A King In New York (U)

Artificial Eye, £15.99

Charlie Chaplin made his first film as writer, director and star in 1914. By 1918 he was also producing and composing his own soundtracks. Through nearly four decades, this became the general working pattern. The last film he made in which he took all those roles, and the penultimate film of his long career, was this 1957 curio about a small-time European monarch, King Shahdov, who's forced to flee his country and seek refuge in the United States. “One of the minor annoyance in modern life is a revolution” the title sequence tells us over images of crowds storming King Shahdov's (empty) palace.

It's notionally a comedy and certainly it features enough in the way of slick verbal gags and nimble slapstick to qualify. But more than that it's a film in which its writer and star uses sharp satire to attack the country that made him. Five years earlier, Chaplin's US visa had been revoked following completion of his last Hollywood film, the heavily autobiographical Limelight. This was the era of McCarthy and Chaplin was suspect due to his Leftist sympathies. In A King In New York, he bites back, attacking both the Communist witch-hunts – there's a glorious closing scene in which King Shahdov unleashes a fire hose during a court hearing – and the fripperies of modern America. Equally brilliant are scenes in which the King encounters rock-and-rolling teenagers in a dancehall, watches trailers in a cinema and adverts on a TV screen in his bathroom, and is duped into attending a dinner party which is being filmed and broadcast live on TV. Throw in a couple of lengthy set-piece scenes in which young schoolboy Rupert Macabee lectures King Shahdov about socialism - “A Scot!” says the King when he hears the surname. “No wonder you're a nonconformist” - and suddenly there's an almost Loachian element creeping in. Elsewhere it's easy to see A King In New York anticipating the barbed commentaries on modern American life that Woody Allen would make in films like Sleeper.

A King In New York is the final release in a package of 11 mostly feature-length Chaplin films which Artificial Eye have released over the summer. Extras here include a talking-heads analysis of the film featuring none other than New York's laureate of cool, Jim Jarmusch.

P'tit Quinquin (15)

New Wave Films, £15.99

Although made for French TV station Arte as a four-part drama, P'tit Quinquin premiered at Cannes in 2014 and as a result wound up on many critics' end-of-year Best Of lists. Both the Cannes slot and the accolades have a great deal to do with its director: Bruno Dumont, one of French cinema's more iconoclastic talents and author of provocative, harrowing dramas such as 2011's Hors Satan, another Cannes favourite.

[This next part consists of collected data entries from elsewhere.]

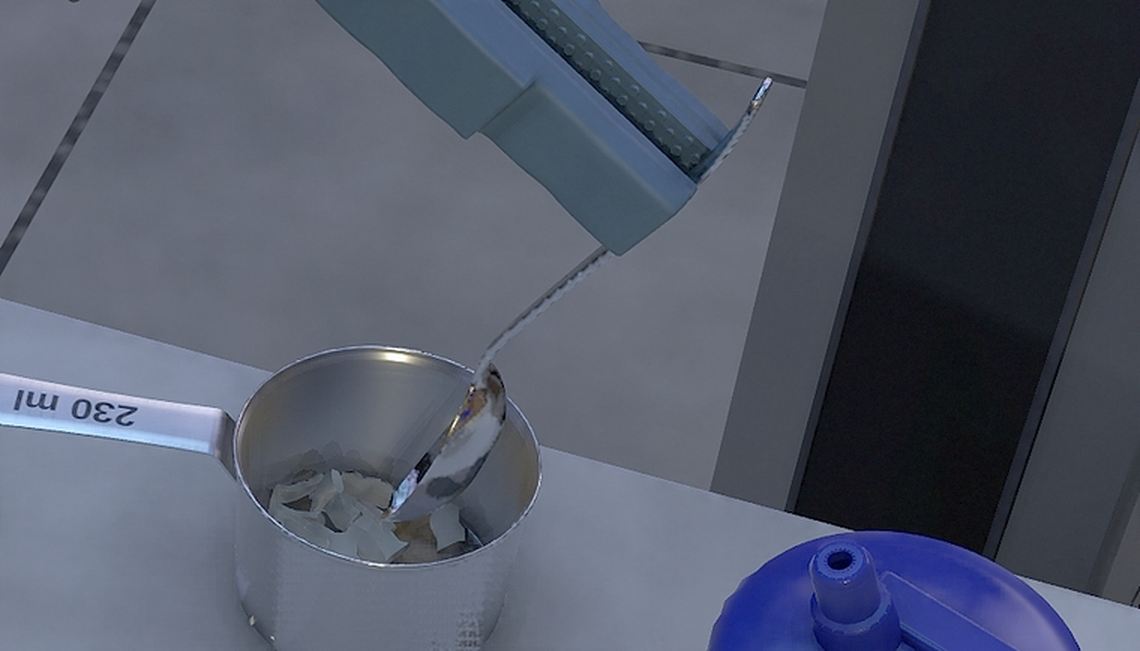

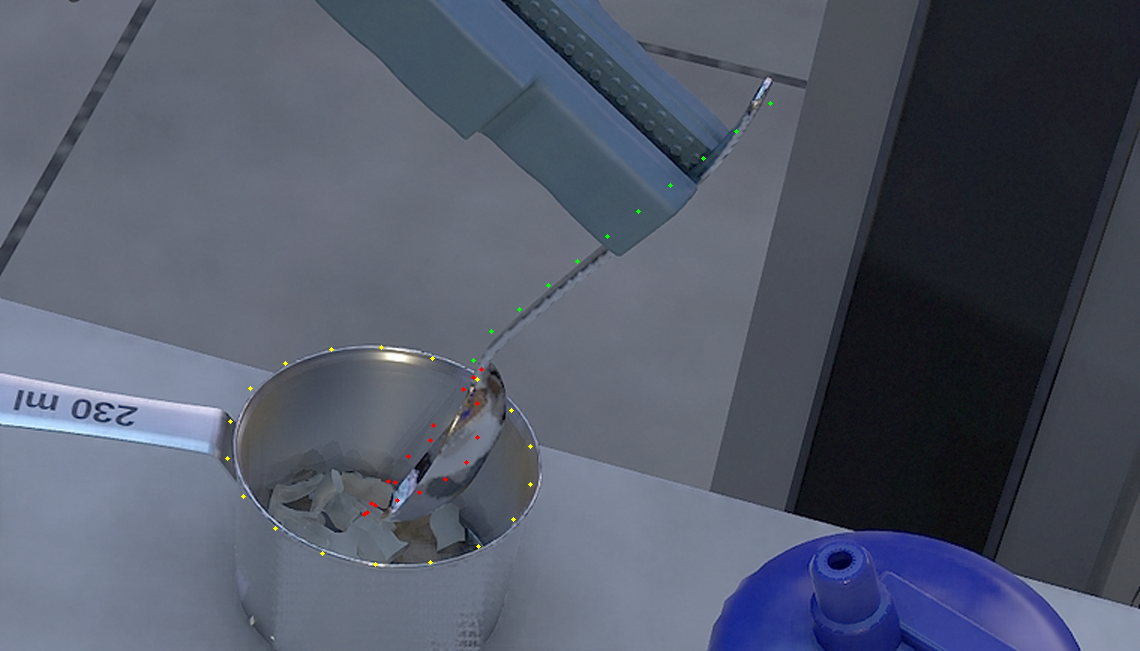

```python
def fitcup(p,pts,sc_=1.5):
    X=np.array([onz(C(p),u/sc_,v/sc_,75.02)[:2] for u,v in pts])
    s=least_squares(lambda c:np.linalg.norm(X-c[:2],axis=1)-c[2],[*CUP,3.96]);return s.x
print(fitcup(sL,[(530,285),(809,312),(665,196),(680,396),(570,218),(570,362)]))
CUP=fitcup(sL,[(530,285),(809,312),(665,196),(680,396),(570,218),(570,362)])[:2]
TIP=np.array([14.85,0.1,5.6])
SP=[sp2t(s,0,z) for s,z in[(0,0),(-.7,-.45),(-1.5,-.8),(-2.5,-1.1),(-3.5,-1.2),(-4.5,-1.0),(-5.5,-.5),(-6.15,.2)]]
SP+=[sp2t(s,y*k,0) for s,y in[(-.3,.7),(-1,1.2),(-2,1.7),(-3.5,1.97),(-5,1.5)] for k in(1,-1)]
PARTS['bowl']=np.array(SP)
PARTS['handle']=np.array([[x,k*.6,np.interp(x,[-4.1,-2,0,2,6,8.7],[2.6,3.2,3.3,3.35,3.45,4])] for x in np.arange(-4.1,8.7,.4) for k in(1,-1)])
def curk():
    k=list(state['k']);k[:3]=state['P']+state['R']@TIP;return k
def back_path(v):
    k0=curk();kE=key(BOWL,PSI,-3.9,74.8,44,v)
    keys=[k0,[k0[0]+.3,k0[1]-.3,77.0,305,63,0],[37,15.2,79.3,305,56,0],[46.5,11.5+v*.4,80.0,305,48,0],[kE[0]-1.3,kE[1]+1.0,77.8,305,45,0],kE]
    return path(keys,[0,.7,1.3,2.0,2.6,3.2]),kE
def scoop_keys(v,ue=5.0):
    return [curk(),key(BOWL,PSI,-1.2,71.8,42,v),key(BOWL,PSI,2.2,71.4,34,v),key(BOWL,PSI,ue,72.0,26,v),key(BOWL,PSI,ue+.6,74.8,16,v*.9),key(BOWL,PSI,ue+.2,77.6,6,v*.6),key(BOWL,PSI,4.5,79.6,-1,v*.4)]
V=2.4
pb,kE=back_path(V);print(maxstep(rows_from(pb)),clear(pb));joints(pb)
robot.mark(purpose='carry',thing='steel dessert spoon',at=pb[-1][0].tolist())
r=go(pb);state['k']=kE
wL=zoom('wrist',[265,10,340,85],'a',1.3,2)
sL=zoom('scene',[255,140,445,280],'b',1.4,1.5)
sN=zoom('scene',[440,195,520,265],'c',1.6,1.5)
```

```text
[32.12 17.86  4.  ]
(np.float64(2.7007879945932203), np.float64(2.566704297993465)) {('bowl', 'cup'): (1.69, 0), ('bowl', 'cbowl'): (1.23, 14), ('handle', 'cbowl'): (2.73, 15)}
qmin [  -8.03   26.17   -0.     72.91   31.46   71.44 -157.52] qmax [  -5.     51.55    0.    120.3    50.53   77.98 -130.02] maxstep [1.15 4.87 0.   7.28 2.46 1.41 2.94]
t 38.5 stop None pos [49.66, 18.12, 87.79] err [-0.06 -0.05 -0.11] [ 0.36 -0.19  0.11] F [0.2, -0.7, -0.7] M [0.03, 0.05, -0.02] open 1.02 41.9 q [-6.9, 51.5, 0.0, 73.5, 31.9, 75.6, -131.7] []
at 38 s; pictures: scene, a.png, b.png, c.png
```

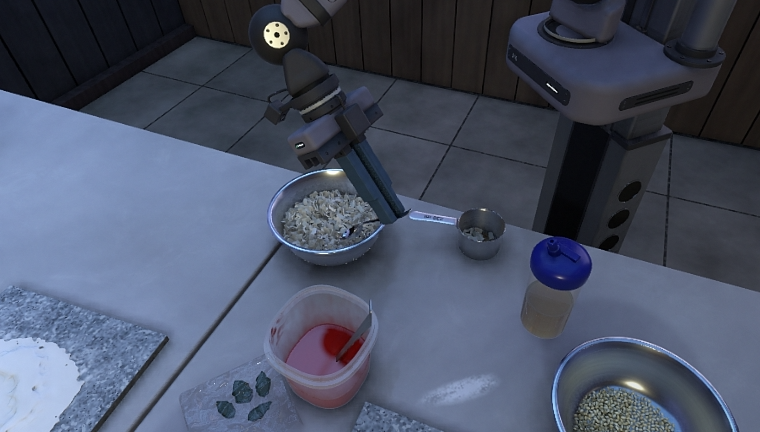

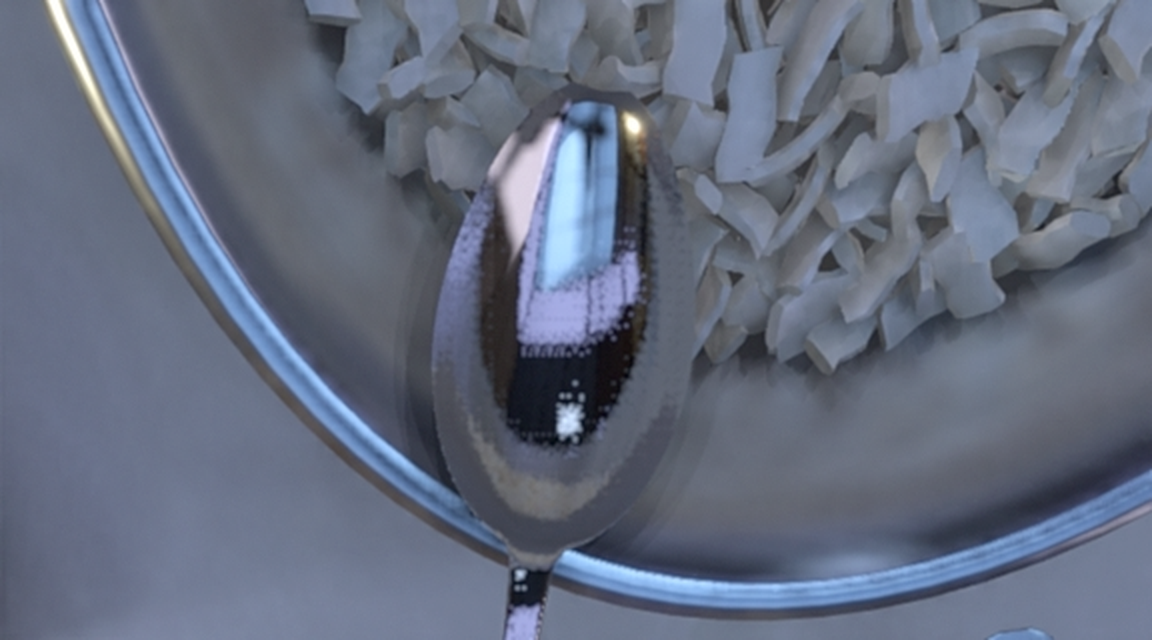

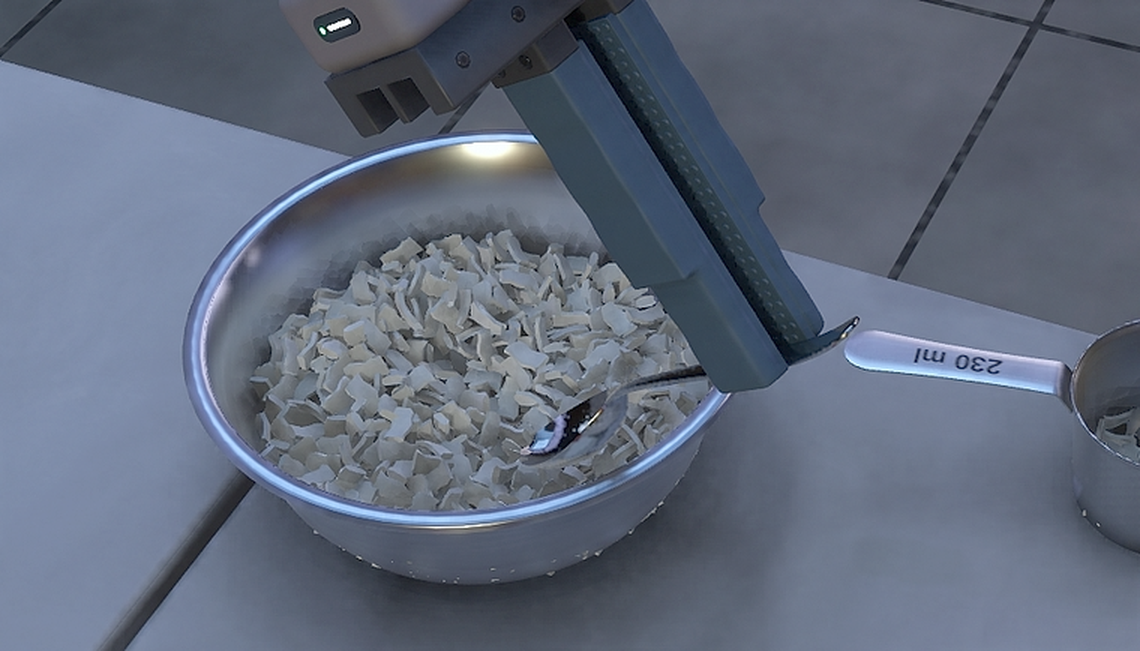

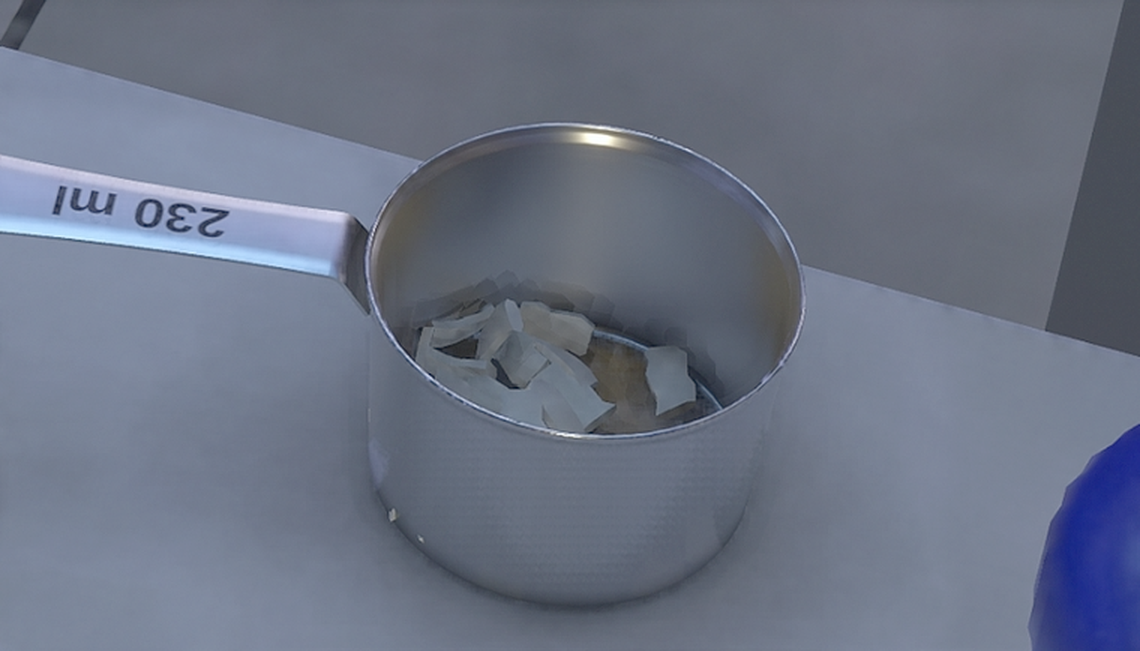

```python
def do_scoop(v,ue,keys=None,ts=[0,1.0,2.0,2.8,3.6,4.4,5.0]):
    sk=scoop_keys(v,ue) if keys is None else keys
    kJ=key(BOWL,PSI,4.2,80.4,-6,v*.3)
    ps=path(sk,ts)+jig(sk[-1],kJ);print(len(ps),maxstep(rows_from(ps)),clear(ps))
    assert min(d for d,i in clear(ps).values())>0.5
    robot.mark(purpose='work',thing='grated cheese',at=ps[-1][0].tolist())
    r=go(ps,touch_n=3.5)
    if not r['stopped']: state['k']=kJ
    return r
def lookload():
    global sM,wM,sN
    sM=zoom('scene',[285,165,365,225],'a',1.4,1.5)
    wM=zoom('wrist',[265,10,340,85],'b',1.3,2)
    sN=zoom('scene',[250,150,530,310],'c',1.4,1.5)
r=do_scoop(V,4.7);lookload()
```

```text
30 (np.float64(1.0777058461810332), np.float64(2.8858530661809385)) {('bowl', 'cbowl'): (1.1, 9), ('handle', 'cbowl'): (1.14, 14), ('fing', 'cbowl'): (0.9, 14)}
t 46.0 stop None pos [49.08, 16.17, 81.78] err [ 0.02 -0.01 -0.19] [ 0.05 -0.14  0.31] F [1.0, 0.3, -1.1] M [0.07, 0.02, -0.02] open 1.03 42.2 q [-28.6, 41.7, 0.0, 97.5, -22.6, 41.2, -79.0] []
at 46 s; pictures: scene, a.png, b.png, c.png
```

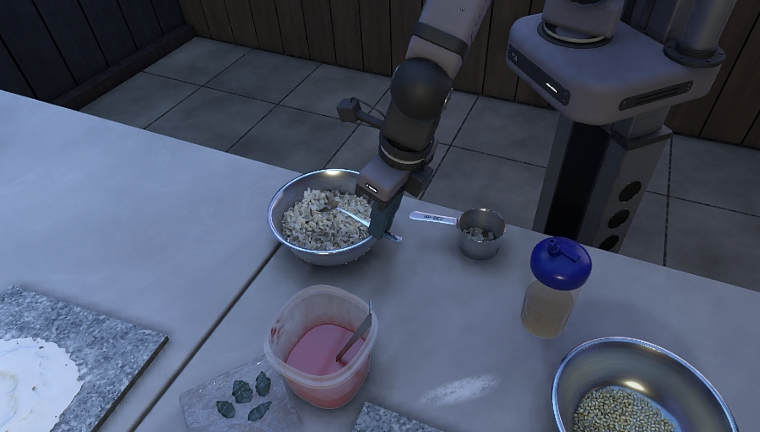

This year's Glasgow Film Festival did well to bag a screening of P'tit Quinquin (then called Li'l Quinquin) though its length (a little under three and a half hours) and its structure (four chapters with titles like The Human Beast and The Devil Incarnate) make it better suited to DVD.

Dumont has called his film a parody of the French version of CSI because it centres on the attempts of two bungling cops to solve a series of gruesome murders in the same northern French stomping ground the director calls home. The Quinquin of the title is the young boy who continually gets under his feet, often with his soulmate Eve riding pillion on his bike. Dumont is noted for working with non-actors who have disabilities and P'tit Quinquin is no different: Bernard Pruvost, who plays lead cop Van der Weyden, suffers from jerks and tics which make him a mesmerising screen presence, and in several scenes the actors in walk-on parts can be seen corpsing. Dumont's camera doesn't flinch from any of this. Alongside Pruvost, the star of the piece is young Alan Delhaye as Quinquin, a pugnacious and oddly-likeable presence despite the racism he shows towards two young immigrants. As engrossing as it's disturbing, P'tit Quinquin is one of the oddest films you'll see this year.

Witnesses (15)

Arrow Films style themselves as the home of Nordic Noir on DVD and so keen has been the appetite for classy, subtitled crime dramas that Nordic Noir And Beyond is now the banner headline they use. This French drama, which screened recently on Channel 4, is one of the “and beyond” bits though from the female detective with the thing about cleanliness to the moody theme tune and enigmatic credits there are enough Nordic tropes in there to please everyone. The plot's a load of hokum – dead bodies are dug up and placed in show homes, apparently implicating a former police chief – but the northern French setting is beautifully shot. If you're squirrelling away box sets for the long winter nights, you could do worse than this.